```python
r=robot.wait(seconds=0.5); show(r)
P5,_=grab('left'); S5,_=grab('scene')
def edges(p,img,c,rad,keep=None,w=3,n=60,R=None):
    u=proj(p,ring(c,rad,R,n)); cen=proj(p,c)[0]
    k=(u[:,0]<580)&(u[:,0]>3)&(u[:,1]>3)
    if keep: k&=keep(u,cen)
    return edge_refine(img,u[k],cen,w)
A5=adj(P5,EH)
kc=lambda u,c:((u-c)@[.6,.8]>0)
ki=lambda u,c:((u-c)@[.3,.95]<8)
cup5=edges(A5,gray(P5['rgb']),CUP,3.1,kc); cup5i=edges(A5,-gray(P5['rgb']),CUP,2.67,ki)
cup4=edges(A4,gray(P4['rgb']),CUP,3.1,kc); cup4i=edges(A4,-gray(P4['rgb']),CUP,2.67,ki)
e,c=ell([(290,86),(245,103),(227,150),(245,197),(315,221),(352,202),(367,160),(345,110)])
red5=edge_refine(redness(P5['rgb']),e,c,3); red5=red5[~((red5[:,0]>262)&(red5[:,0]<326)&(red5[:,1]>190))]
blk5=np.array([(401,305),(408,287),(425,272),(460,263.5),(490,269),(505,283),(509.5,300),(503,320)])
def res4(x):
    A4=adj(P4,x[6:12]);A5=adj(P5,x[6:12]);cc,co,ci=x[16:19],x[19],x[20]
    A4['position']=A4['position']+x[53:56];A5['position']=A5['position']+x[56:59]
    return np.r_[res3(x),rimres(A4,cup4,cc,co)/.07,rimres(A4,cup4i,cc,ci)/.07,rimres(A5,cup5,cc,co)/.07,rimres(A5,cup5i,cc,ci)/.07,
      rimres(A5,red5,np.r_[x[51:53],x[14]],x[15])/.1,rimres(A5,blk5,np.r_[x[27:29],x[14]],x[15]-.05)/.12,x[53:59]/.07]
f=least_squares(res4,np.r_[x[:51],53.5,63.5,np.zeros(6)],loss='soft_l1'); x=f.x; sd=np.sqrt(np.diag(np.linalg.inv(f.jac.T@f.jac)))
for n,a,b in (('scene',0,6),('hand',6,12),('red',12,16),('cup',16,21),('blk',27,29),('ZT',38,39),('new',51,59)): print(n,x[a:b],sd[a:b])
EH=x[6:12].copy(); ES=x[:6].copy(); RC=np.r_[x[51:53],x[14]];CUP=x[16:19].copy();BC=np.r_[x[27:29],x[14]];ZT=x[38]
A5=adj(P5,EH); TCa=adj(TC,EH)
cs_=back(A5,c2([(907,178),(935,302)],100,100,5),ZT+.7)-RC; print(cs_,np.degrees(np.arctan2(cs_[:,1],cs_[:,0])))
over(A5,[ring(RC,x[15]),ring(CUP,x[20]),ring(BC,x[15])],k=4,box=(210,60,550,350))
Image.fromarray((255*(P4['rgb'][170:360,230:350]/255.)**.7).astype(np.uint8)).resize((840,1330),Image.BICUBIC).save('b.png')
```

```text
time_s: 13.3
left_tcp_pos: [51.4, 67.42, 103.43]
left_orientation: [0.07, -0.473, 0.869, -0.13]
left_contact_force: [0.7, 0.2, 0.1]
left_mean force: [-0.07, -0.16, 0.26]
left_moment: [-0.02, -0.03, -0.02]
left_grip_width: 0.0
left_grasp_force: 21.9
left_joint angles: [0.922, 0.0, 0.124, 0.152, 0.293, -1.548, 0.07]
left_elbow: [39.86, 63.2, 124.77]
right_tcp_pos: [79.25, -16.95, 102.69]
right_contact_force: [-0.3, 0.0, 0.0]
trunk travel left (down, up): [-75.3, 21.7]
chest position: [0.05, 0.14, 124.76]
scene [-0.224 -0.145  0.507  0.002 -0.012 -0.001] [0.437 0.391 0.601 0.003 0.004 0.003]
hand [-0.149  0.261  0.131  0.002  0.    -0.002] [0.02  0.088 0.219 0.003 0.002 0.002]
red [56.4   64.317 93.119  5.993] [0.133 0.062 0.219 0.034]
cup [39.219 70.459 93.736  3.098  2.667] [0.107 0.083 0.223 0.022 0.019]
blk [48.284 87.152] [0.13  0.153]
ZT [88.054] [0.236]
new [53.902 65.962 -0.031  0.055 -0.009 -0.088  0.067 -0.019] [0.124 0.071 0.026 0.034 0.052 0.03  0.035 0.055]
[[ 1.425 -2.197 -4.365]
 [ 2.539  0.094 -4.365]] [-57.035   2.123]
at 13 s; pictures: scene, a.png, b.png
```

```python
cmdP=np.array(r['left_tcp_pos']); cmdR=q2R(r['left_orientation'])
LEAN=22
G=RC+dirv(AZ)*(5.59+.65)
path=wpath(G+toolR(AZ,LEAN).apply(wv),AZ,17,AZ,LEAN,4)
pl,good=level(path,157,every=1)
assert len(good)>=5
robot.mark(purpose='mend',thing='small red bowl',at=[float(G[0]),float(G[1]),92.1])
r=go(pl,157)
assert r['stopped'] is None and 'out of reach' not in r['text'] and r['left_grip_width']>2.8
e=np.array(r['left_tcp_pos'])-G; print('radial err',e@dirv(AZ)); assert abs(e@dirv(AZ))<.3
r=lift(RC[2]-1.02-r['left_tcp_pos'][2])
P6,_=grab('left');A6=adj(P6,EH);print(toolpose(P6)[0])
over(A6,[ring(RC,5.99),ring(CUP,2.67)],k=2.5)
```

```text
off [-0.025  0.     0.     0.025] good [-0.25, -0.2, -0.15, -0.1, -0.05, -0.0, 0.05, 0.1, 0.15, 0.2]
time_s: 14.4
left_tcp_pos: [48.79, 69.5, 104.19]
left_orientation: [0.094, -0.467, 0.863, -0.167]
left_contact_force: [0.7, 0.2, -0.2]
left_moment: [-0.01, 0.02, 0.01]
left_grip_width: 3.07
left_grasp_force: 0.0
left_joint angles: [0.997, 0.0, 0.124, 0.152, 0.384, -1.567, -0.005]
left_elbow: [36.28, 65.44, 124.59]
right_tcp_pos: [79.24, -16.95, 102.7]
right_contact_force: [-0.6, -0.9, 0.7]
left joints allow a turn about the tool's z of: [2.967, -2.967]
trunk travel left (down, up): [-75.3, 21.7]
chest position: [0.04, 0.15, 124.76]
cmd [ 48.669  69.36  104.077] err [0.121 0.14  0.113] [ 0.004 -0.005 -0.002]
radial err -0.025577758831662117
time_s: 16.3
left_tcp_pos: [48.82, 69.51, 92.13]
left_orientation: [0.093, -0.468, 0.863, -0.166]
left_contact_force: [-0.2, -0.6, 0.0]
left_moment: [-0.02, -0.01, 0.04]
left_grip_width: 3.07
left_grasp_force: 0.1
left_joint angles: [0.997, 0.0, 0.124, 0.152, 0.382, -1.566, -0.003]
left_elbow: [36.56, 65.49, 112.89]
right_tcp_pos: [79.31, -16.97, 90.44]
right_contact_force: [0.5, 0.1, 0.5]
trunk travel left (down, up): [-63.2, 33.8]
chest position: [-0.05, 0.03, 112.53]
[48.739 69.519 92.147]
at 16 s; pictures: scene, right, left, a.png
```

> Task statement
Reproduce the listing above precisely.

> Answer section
```python
r=robot.wait(seconds=0.5); show(r)
P5,_=grab('left'); S5,_=grab('scene')
def edges(p,img,c,rad,keep=None,w=3,n=60,R=None):
    u=proj(p,ring(c,rad,R,n)); cen=proj(p,c)[0]
    k=(u[:,0]<580)&(u[:,0]>3)&(u[:,1]>3)
    if keep: k&=keep(u,cen)
    return edge_refine(img,u[k],cen,w)
A5=adj(P5,EH)
kc=lambda u,c:((u-c)@[.6,.8]>0)
ki=lambda u,c:((u-c)@[.3,.95]<8)
cup5=edges(A5,gray(P5['rgb']),CUP,3.1,kc); cup5i=edges(A5,-gray(P5['rgb']),CUP,2.67,ki)
cup4=edges(A4,gray(P4['rgb']),CUP,3.1,kc); cup4i=edges(A4,-gray(P4['rgb']),CUP,2.67,ki)
e,c=ell([(290,86),(245,103),(227,150),(245,197),(315,221),(352,202),(367,160),(345,110)])
red5=edge_refine(redness(P5['rgb']),e,c,3); red5=red5[~((red5[:,0]>262)&(red5[:,0]<326)&(red5[:,1]>190))]
blk5=np.array([(401,305),(408,287),(425,272),(460,263.5),(490,269),(505,283),(509.5,300),(503,320)])
def res4(x):
    A4=adj(P4,x[6:12]);A5=adj(P5,x[6:12]);cc,co,ci=x[16:19],x[19],x[20]
    A4['position']=A4['position']+x[53:56];A5['position']=A5['position']+x[56:59]
    return np.r_[res3(x),rimres(A4,cup4,cc,co)/.07,rimres(A4,cup4i,cc,ci)/.07,rimres(A5,cup5,cc,co)/.07,rimres(A5,cup5i,cc,ci)/.07,
      rimres(A5,red5,np.r_[x[51:53],x[14]],x[15])/.1,rimres(A5,blk5,np.r_[x[27:29],x[14]],x[15]-.05)/.12,x[53:59]/.07]
f=least_squares(res4,np.r_[x[:51],53.5,63.5,np.zeros(6)],loss='soft_l1'); x=f.x; sd=np.sqrt(np.diag(np.linalg.inv(f.jac.T@f.jac)))
for n,a,b in (('scene',0,6),('hand',6,12),('red',12,16),('cup',16,21),('blk',27,29),('ZT',38,39),('new',51,59)): print(n,x[a:b],sd[a:b])
EH=x[6:12].copy(); ES=x[:6].copy(); RC=np.r_[x[51:53],x[14]];CUP=x[16:19].copy();BC=np.r_[x[27:29],x[14]];ZT=x[38]
A5=adj(P5,EH); TCa=adj(TC,EH)
cs_=back(A5,c2([(907,178),(935,302)],100,100,5),ZT+.7)-RC; print(cs_,np.degrees(np.arctan2(cs_[:,1],cs_[:,0])))
over(A5,[ring(RC,x[15]),ring(CUP,x[20]),ring(BC,x[15])],k=4,box=(210,60,550,350))
Image.fromarray((255*(P4['rgb'][170:360,230:350]/255.)**.7).astype(np.uint8)).resize((840,1330),Image.BICUBIC).save('b.png')
```

```text
time_s: 13.3
left_tcp_pos: [51.4, 67.42, 103.43]
left_orientation: [0.07, -0.473, 0.869, -0.13]
left_contact_force: [0.7, 0.2, 0.1]
left_mean force: [-0.07, -0.16, 0.26]
left_moment: [-0.02, -0.03, -0.02]
left_grip_width: 0.0
left_grasp_force: 21.9
left_joint angles: [0.922, 0.0, 0.124, 0.152, 0.293, -1.548, 0.07]
left_elbow: [39.86, 63.2, 124.77]
right_tcp_pos: [79.25, -16.95, 102.69]
right_contact_force: [-0.3, 0.0, 0.0]
trunk travel left (down, up): [-75.3, 21.7]
chest position: [0.05, 0.14, 124.76]
scene [-0.224 -0.145  0.507  0.002 -0.012 -0.001] [0.437 0.391 0.601 0.003 0.004 0.003]
hand [-0.149  0.261  0.131  0.002  0.    -0.002] [0.02  0.088 0.219 0.003 0.002 0.002]
red [56.4   64.317 93.119  5.993] [0.133 0.062 0.219 0.034]
cup [39.219 70.459 93.736  3.098  2.667] [0.107 0.083 0.223 0.022 0.019]
blk [48.284 87.152] [0.13  0.153]
ZT [88.054] [0.236]
new [53.902 65.962 -0.031  0.055 -0.009 -0.088  0.067 -0.019] [0.124 0.071 0.026 0.034 0.052 0.03  0.035 0.055]
[[ 1.425 -2.197 -4.365]
 [ 2.539  0.094 -4.365]] [-57.035   2.123]
at 13 s; pictures: scene, a.png, b.png
```

```python
cmdP=np.array(r['left_tcp_pos']); cmdR=q2R(r['left_orientation'])
LEAN=22
G=RC+dirv(AZ)*(5.59+.65)
path=wpath(G+toolR(AZ,LEAN).apply(wv),AZ,17,AZ,LEAN,4)
pl,good=level(path,157,every=1)
assert len(good)>=5
robot.mark(purpose='mend',thing='small red bowl',at=[float(G[0]),float(G[1]),92.1])
r=go(pl,157)
assert r['stopped'] is None and 'out of reach' not in r['text'] and r['left_grip_width']>2.8
e=np.array(r['left_tcp_pos'])-G; print('radial err',e@dirv(AZ)); assert abs(e@dirv(AZ))<.3
r=lift(RC[2]-1.02-r['left_tcp_pos'][2])
P6,_=grab('left');A6=adj(P6,EH);print(toolpose(P6)[0])
over(A6,[ring(RC,5.99),ring(CUP,2.67)],k=2.5)
```

```text
off [-0.025  0.     0.     0.025] good [-0.25, -0.2, -0.15, -0.1, -0.05, -0.0, 0.05, 0.1, 0.15, 0.2]
time_s: 14.4
left_tcp_pos: [48.79, 69.5, 104.19]
left_orientation: [0.094, -0.467, 0.863, -0.167]
left_contact_force: [0.7, 0.2, -0.2]
left_moment: [-0.01, 0.02, 0.01]
left_grip_width: 3.07
left_grasp_force: 0.0
left_joint angles: [0.997, 0.0, 0.124, 0.152, 0.384, -1.567, -0.005]
left_elbow: [36.28, 65.44, 124.59]
right_tcp_pos: [79.24, -16.95, 102.7]
right_contact_force: [-0.6, -0.9, 0.7]
left joints allow a turn about the tool's z of: [2.967, -2.967]
trunk travel left (down, up): [-75.3, 21.7]
chest position: [0.04, 0.15, 124.76]
cmd [ 48.669  69.36  104.077] err [0.121 0.14  0.113] [ 0.004 -0.005 -0.002]
radial err -0.025577758831662117
time_s: 16.3
left_tcp_pos: [48.82, 69.51, 92.13]
left_orientation: [0.093, -0.468, 0.863, -0.166]
left_contact_force: [-0.2, -0.6, 0.0]
left_moment: [-0.02, -0.01, 0.04]
left_grip_width: 3.07
left_grasp_force: 0.1
left_joint angles: [0.997, 0.0, 0.124, 0.152, 0.382, -1.566, -0.003]
left_elbow: [36.56, 65.49, 112.89]
right_tcp_pos: [79.31, -16.97, 90.44]
right_contact_force: [0.5, 0.1, 0.5]
trunk travel left (down, up): [-63.2, 33.8]
chest position: [-0.05, 0.03, 112.53]
[48.739 69.519 92.147]
at 16 s; pictures: scene, right, left, a.png
```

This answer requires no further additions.